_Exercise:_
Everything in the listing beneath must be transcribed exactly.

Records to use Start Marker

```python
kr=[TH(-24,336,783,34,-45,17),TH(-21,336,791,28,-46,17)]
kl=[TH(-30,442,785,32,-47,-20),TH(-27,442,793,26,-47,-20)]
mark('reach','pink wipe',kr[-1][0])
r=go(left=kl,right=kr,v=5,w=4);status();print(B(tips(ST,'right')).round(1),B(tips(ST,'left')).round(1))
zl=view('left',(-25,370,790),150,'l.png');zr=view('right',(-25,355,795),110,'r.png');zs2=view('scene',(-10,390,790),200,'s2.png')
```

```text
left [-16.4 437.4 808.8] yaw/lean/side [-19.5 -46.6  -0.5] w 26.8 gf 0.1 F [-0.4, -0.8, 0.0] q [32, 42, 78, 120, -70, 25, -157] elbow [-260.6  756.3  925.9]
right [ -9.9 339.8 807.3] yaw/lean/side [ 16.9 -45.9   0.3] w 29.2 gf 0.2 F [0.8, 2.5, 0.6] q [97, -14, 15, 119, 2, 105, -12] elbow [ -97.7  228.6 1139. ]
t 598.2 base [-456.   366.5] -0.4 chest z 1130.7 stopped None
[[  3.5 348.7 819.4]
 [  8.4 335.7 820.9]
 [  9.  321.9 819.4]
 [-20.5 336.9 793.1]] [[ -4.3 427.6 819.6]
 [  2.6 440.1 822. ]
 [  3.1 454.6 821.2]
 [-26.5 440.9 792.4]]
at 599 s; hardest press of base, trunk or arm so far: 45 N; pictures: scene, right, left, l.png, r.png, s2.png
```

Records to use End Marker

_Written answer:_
```python
kr=[TH(-24,336,783,34,-45,17),TH(-21,336,791,28,-46,17)]
kl=[TH(-30,442,785,32,-47,-20),TH(-27,442,793,26,-47,-20)]
mark('reach','pink wipe',kr[-1][0])
r=go(left=kl,right=kr,v=5,w=4);status();print(B(tips(ST,'right')).round(1),B(tips(ST,'left')).round(1))
zl=view('left',(-25,370,790),150,'l.png');zr=view('right',(-25,355,795),110,'r.png');zs2=view('scene',(-10,390,790),200,'s2.png')
```

```text
left [-16.4 437.4 808.8] yaw/lean/side [-19.5 -46.6  -0.5] w 26.8 gf 0.1 F [-0.4, -0.8, 0.0] q [32, 42, 78, 120, -70, 25, -157] elbow [-260.6  756.3  925.9]
right [ -9.9 339.8 807.3] yaw/lean/side [ 16.9 -45.9   0.3] w 29.2 gf 0.2 F [0.8, 2.5, 0.6] q [97, -14, 15, 119, 2, 105, -12] elbow [ -97.7  228.6 1139. ]
t 598.2 base [-456.   366.5] -0.4 chest z 1130.7 stopped None
[[  3.5 348.7 819.4]
 [  8.4 335.7 820.9]
 [  9.  321.9 819.4]
 [-20.5 336.9 793.1]] [[ -4.3 427.6 819.6]
 [  2.6 440.1 822. ]
 [  3.1 454.6 821.2]
 [-26.5 440.9 792.4]]
at 599 s; hardest press of base, trunk or arm so far: 45 N; pictures: scene, right, left, l.png, r.png, s2.png
```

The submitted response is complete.